Nearly 17% of elderly Americans fall at least twice annually, and 63% of falls occur while walking. Injuries related to these falls are a major contributor to United States healthcare costs. The key to understanding why people fall may be achieved through studies directed at understanding how the CNS uses vestibular and proprioceptive sensory signals to maintain the body's stability throughout locomotion.
When a person experiences vestibular loss, gait instability results, in part, as a consequence of lateral motion and altered percept of body tilt. The proposed studies are specifically targeted at determining how sensory signals are used in controlling segmental reflexes that stabilize lateral motion of the head and upper body.
Postural instability occurs when our reflexes produce muscle activity that is insufficient to compensate for movement caused by the body’s inertia.
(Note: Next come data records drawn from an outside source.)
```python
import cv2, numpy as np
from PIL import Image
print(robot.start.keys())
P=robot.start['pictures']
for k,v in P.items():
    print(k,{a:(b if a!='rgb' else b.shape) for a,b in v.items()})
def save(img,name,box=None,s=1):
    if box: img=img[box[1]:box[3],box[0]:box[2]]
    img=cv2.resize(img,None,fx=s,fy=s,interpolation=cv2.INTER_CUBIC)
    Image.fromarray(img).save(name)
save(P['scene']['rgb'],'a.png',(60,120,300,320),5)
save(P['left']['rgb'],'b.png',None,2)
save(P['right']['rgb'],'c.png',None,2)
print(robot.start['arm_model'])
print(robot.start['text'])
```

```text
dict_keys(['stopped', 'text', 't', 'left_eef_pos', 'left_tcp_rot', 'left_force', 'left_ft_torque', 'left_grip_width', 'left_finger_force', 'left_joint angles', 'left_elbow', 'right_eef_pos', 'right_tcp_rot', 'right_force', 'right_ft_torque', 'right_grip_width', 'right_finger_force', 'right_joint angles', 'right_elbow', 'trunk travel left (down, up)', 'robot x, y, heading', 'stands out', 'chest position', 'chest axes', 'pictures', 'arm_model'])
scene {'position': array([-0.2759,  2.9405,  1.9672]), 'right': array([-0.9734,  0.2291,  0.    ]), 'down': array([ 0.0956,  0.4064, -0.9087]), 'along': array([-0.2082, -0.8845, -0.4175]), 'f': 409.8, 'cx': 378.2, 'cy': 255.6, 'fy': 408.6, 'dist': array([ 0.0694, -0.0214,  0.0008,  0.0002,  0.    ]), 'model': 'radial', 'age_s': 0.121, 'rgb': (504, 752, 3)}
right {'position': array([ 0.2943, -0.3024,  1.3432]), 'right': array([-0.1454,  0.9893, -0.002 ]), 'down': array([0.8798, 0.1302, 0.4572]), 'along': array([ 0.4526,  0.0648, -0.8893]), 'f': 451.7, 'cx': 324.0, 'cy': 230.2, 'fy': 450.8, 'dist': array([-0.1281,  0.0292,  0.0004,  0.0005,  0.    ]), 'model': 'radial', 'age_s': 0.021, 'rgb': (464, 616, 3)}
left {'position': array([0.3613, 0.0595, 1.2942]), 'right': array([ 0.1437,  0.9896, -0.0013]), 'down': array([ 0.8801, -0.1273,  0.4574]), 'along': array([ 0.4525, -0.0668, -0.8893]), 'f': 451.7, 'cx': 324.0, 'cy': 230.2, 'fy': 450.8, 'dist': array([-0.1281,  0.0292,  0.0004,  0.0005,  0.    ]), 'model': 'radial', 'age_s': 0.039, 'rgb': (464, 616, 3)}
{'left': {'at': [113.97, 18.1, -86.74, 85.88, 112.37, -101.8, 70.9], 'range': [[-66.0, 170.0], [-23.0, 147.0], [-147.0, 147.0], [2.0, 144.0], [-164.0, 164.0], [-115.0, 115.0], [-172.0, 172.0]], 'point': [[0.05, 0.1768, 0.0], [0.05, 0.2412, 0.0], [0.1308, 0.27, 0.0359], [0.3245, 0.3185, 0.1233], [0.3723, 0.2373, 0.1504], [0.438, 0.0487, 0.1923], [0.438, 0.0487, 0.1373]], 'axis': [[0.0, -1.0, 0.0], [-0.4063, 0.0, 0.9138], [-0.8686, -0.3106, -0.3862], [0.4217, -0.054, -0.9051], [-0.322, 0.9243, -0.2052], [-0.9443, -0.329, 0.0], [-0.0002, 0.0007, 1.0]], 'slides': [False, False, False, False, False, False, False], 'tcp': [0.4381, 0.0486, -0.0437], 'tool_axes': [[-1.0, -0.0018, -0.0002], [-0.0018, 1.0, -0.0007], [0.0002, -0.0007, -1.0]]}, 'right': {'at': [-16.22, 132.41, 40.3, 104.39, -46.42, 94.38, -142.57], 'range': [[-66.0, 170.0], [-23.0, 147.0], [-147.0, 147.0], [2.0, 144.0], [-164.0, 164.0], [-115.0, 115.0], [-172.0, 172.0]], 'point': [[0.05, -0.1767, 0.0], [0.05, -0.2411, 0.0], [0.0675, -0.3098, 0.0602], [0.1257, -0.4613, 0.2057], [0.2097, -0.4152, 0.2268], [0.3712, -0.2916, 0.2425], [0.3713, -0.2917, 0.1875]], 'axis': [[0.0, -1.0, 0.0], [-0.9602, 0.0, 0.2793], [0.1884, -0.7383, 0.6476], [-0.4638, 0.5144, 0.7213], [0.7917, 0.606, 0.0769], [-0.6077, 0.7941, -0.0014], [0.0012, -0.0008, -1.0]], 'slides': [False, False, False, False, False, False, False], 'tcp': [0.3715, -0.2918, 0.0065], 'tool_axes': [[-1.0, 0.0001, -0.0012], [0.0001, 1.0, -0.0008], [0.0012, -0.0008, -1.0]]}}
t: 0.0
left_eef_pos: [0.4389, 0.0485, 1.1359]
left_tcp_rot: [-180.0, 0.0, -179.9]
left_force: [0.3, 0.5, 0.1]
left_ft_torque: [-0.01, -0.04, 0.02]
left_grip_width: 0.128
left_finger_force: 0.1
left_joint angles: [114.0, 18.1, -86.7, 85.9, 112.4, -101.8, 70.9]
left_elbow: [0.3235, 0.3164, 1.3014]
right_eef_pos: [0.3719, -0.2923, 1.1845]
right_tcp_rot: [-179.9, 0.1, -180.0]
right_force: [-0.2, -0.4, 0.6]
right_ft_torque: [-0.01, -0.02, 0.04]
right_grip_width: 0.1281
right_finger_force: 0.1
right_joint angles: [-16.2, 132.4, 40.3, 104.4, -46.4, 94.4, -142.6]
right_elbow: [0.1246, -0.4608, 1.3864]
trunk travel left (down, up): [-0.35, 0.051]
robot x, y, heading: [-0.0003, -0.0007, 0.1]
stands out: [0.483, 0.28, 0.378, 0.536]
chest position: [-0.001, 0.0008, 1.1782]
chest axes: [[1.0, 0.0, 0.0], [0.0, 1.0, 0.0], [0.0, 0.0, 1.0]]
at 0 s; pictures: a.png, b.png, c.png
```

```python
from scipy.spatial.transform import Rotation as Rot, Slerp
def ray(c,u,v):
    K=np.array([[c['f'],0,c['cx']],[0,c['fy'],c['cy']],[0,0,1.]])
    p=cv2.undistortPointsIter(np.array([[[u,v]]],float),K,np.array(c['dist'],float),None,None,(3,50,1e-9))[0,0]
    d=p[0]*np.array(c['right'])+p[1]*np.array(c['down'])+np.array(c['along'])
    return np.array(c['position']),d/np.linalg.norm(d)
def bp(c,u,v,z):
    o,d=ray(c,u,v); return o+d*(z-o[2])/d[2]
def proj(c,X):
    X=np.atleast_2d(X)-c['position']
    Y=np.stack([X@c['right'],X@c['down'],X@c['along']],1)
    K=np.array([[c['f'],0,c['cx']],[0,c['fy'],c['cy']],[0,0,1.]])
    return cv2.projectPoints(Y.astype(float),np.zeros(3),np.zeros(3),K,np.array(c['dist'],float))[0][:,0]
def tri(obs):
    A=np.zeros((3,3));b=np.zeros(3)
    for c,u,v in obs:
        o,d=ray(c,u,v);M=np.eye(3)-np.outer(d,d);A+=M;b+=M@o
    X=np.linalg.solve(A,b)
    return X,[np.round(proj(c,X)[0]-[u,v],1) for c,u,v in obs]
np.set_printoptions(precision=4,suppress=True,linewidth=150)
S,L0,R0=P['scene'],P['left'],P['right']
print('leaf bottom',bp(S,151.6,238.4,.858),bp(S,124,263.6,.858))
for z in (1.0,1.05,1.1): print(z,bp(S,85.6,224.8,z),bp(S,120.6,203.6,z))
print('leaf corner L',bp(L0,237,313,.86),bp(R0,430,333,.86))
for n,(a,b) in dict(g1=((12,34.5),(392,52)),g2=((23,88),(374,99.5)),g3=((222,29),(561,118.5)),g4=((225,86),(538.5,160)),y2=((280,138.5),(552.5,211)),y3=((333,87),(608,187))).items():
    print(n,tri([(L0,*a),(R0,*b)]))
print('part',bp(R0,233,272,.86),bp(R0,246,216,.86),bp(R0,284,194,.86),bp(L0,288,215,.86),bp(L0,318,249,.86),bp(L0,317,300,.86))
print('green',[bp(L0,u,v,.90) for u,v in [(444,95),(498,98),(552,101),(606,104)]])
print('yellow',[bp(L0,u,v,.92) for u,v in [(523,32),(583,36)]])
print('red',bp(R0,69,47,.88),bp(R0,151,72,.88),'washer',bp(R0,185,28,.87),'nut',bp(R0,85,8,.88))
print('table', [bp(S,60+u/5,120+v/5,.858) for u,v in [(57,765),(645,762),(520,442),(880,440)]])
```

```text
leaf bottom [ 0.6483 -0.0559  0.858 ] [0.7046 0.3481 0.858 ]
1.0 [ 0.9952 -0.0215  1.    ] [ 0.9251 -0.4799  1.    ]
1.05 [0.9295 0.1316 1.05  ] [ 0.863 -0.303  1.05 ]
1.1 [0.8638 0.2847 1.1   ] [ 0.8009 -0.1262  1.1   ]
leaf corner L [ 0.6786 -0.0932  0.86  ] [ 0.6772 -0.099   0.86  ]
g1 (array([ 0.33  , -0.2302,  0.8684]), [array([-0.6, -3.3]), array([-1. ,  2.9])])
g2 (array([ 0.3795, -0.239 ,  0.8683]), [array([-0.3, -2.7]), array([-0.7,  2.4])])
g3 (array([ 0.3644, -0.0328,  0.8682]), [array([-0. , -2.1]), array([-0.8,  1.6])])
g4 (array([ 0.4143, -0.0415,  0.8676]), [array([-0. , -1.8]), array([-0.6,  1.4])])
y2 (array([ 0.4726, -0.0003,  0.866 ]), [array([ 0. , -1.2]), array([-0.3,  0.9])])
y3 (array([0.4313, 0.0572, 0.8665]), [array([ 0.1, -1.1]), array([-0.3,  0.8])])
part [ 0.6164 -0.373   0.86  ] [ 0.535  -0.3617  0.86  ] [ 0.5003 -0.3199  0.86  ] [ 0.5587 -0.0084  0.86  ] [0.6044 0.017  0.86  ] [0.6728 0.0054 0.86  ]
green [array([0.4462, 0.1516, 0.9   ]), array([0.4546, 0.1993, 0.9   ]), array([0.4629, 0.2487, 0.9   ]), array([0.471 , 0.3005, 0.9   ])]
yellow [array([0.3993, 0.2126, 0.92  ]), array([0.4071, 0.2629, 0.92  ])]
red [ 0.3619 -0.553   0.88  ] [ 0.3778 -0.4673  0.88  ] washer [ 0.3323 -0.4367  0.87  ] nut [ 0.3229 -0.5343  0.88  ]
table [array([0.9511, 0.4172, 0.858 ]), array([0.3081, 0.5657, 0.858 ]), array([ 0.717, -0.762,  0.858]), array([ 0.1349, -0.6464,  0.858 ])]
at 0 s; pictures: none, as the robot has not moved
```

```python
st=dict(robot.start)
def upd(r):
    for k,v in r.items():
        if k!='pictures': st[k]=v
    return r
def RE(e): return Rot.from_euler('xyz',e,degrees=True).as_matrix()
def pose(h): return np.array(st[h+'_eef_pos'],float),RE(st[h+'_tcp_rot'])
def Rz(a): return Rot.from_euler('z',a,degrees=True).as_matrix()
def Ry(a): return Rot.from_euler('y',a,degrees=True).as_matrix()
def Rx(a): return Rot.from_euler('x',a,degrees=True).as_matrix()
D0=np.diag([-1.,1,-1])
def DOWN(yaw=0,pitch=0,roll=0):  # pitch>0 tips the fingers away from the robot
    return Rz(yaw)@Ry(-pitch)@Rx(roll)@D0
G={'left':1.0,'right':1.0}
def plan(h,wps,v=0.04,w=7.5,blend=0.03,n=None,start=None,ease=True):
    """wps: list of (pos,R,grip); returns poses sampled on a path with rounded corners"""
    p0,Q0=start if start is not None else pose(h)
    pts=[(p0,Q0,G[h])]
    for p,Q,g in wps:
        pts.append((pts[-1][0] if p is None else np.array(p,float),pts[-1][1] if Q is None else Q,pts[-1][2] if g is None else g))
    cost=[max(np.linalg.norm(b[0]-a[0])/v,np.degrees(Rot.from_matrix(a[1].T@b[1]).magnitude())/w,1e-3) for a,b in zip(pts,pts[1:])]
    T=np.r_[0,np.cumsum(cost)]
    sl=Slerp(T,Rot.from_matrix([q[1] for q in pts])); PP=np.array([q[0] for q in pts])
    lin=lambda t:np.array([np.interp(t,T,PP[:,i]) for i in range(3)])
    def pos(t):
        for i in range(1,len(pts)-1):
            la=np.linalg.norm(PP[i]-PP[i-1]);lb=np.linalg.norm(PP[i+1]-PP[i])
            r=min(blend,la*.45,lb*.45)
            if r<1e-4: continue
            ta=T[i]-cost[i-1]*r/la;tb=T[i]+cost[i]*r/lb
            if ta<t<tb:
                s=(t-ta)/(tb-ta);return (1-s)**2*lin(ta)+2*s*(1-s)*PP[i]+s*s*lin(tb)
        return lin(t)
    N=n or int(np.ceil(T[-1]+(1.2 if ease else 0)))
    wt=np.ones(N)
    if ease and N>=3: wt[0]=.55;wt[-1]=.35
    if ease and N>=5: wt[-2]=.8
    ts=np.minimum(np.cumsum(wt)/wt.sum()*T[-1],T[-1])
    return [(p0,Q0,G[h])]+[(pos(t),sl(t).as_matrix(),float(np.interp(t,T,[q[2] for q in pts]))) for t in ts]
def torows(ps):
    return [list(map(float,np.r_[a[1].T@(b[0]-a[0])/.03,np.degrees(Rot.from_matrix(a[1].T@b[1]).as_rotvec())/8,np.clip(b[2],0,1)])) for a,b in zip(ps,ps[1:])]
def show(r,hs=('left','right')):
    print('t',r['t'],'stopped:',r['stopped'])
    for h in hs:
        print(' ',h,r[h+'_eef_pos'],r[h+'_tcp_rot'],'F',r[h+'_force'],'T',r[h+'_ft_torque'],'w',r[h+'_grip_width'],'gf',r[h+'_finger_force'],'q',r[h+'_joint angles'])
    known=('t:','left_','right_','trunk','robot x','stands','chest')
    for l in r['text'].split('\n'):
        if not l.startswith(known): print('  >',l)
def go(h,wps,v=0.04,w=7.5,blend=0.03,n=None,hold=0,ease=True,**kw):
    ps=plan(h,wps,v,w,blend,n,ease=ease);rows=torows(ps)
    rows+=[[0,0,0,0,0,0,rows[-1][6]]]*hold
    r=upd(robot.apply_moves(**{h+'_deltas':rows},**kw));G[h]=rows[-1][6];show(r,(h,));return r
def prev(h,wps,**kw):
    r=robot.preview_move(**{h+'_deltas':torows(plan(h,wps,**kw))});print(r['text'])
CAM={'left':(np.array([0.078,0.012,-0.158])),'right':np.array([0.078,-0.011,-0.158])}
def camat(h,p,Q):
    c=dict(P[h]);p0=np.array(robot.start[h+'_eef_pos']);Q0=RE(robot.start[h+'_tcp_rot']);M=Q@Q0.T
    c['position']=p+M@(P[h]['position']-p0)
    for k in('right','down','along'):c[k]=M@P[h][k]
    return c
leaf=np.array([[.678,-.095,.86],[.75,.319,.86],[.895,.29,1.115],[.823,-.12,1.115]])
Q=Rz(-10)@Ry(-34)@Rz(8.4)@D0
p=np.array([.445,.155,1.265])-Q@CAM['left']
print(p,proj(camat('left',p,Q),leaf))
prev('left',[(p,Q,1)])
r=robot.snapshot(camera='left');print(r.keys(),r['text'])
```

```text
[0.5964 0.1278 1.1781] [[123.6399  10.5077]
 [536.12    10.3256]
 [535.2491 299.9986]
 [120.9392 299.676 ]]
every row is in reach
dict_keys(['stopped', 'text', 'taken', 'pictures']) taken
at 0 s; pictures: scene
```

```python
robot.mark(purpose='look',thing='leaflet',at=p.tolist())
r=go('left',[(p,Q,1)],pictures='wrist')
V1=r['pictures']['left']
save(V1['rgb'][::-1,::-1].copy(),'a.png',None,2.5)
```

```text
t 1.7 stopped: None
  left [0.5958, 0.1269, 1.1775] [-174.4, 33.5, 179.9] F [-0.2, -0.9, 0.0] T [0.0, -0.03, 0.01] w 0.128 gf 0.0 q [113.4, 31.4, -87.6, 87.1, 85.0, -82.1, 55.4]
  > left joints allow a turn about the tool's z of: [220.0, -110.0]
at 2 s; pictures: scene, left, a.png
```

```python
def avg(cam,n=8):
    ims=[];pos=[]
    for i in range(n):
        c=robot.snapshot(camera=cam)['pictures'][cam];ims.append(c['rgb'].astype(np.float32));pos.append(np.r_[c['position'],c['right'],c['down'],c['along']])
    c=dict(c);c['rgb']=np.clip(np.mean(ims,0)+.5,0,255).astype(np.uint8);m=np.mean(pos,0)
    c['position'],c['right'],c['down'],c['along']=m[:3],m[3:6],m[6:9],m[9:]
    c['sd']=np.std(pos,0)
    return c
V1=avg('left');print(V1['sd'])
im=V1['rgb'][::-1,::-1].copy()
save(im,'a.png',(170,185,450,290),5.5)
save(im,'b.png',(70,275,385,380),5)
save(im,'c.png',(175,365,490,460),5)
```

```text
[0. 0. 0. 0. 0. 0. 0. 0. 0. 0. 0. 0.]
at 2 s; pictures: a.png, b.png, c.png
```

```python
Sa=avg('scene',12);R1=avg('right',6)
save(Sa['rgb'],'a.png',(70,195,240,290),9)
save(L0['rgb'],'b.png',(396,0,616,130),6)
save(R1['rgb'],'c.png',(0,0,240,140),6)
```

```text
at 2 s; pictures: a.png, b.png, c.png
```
A property of all postural reflexes is that they must be able to scale the muscle activity they produce in order to minimize the possibility of postural instability. More importantly, the CNS must be able to dynamically adjust this scaling, otherwise many contexts (e.g., wearing a backpack or a helmet) would render our reflexes ineffective during activities like gait, potentially increasing the risk of falling. Despite the significance of this problem, remarkably little is known about how this is achieved by the CNS.
A major barrier to understanding more about these reflexes has been the difficulty in recording the activity of neurons along the vestibular pathways in animals that are moving and actively producing voluntary and reflexive movements. Our studies using non-human primates parallel ongoing human studies in the lab and provide an opportunity to gain insight into the neural network processing these complex stimuli.